Alors que les défenseurs des droits de l’Homme ont largement salué l’initiative, une fédération d’associations religieuses a, de son côté, dénoncé un « terrorisme intellectuel ». L’imam et membre de cette fédération, Sabri Abdelghani, a déclaré à l’AFP interpréter ce rapport comme une tentative d’« éradiquer l’identité tunisienne pour laisser notre peuple sans religion, sans identité ». Le prédicateur intégriste Adel Almi a, de son côté, appelé à une lapidation publique de la présidente de la Colibe, Bochra Belhaj Hmida, également ancienne présidente de l’Association tunisienne des femmes démocrates (ATFD).

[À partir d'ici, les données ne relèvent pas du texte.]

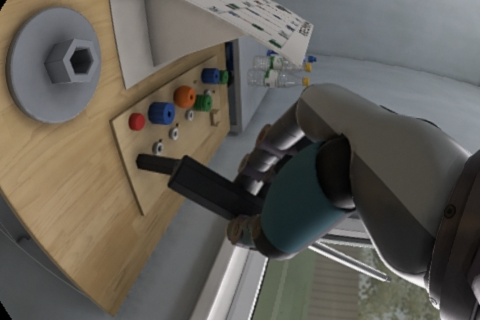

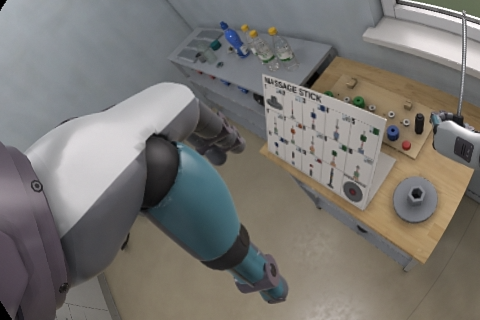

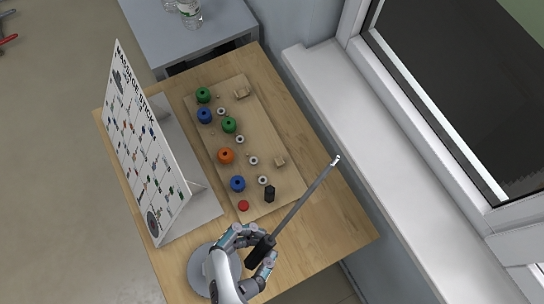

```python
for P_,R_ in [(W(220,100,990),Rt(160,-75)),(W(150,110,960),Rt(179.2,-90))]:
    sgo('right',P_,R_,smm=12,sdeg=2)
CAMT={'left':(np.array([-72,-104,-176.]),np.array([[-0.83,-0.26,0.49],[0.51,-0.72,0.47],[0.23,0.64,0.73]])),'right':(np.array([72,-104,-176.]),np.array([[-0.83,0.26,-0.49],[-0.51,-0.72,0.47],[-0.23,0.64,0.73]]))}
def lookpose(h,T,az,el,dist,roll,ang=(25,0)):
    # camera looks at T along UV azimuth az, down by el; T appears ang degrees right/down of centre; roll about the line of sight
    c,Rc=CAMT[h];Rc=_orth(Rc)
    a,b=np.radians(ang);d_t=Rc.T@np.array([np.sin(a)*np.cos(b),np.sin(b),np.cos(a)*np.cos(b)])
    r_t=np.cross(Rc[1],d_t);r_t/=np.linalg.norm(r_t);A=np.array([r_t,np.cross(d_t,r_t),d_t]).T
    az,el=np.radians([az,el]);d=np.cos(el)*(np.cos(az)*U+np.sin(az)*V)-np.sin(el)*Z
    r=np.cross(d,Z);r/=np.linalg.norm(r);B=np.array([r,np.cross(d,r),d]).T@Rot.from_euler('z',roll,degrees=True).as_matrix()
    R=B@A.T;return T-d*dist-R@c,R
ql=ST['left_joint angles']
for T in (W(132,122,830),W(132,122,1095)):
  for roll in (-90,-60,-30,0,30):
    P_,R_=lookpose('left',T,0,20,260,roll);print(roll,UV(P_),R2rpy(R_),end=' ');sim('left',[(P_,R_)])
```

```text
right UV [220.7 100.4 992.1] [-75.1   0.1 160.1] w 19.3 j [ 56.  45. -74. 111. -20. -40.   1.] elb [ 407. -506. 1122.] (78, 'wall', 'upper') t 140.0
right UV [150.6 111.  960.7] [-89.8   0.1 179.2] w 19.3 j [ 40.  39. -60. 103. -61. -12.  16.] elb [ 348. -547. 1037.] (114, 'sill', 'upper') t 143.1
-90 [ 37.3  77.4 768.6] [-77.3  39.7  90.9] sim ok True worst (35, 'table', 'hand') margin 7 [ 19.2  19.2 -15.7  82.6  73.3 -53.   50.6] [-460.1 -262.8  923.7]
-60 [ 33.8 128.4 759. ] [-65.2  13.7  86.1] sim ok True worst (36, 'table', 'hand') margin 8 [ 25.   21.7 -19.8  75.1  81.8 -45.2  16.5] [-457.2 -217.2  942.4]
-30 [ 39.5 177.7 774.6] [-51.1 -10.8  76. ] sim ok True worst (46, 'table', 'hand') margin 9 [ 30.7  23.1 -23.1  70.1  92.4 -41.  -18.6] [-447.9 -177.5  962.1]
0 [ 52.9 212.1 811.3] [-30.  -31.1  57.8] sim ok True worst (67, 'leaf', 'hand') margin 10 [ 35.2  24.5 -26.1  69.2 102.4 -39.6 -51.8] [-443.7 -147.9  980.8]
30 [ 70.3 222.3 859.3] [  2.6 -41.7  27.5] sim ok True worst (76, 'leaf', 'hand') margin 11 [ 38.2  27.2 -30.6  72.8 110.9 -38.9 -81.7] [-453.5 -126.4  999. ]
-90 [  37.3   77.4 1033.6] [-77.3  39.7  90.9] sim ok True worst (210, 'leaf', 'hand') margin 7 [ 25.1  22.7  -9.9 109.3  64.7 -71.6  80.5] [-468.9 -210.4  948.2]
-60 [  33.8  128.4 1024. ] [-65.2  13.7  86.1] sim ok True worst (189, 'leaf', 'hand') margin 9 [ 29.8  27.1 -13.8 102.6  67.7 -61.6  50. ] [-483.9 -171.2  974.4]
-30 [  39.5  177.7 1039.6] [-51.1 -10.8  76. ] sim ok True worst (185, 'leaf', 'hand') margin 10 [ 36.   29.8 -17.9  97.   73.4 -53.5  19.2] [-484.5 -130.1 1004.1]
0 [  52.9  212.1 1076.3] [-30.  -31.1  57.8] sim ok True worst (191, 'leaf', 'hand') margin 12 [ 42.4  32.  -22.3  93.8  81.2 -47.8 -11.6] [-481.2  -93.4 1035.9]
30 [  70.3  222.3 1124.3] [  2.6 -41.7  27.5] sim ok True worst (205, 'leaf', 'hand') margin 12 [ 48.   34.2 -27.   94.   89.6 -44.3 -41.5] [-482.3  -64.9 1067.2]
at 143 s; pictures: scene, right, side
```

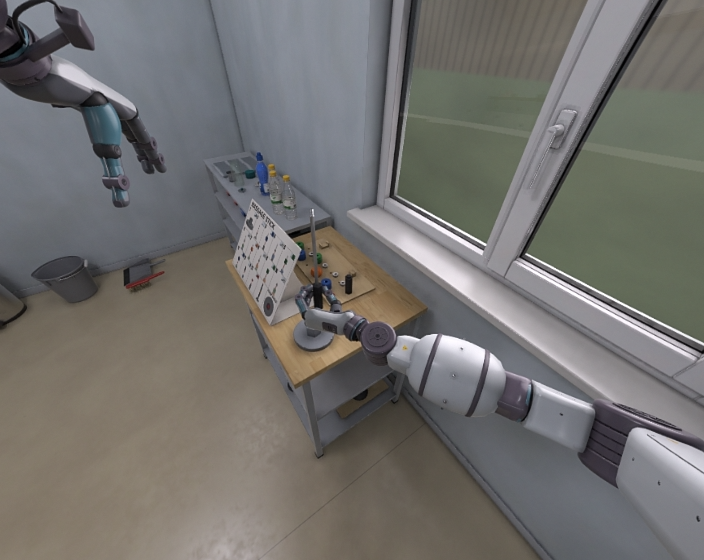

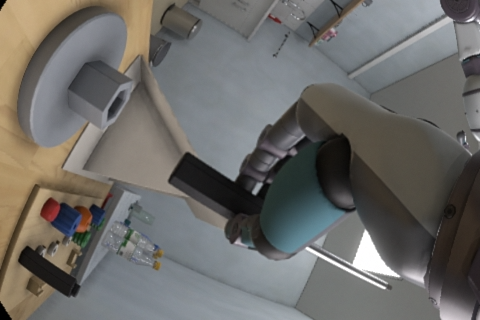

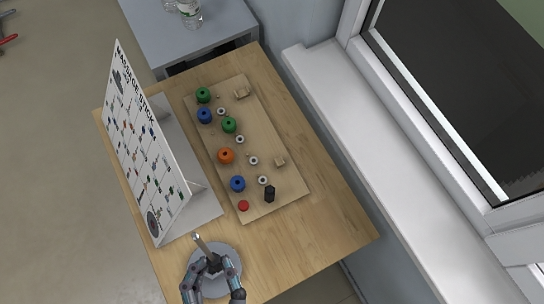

Pourtant, Mohamed Chérif Ferjani « s’attendait à plus de réactions négatives ». Venues pour le moment « des milieux les plus intégristes et conservateurs », les autres sont plutôt bienveillantes à l’égard des réformes proposées. Et de poursuivre : « Les islamistes du parti Ennahdha se taisent, officiellement. Mais ils continuent leur travail de critique du rapport dans les mosquées. Ils continuent de politiser leur prêche ».

La question du calendrier des réformes est pour l’instant inconnu, et surtout incertain. Pour l’universitaire tunisien venu enseigner en France, « il faut battre le fer tant qu’il est chaud : il faut que le rapport soit soumis immédiatement au Parlement ». Et d’ajouter : « A présent, c’est à la société civile de se mobiliser pour accélérer au maximum le vote de ces mesures ».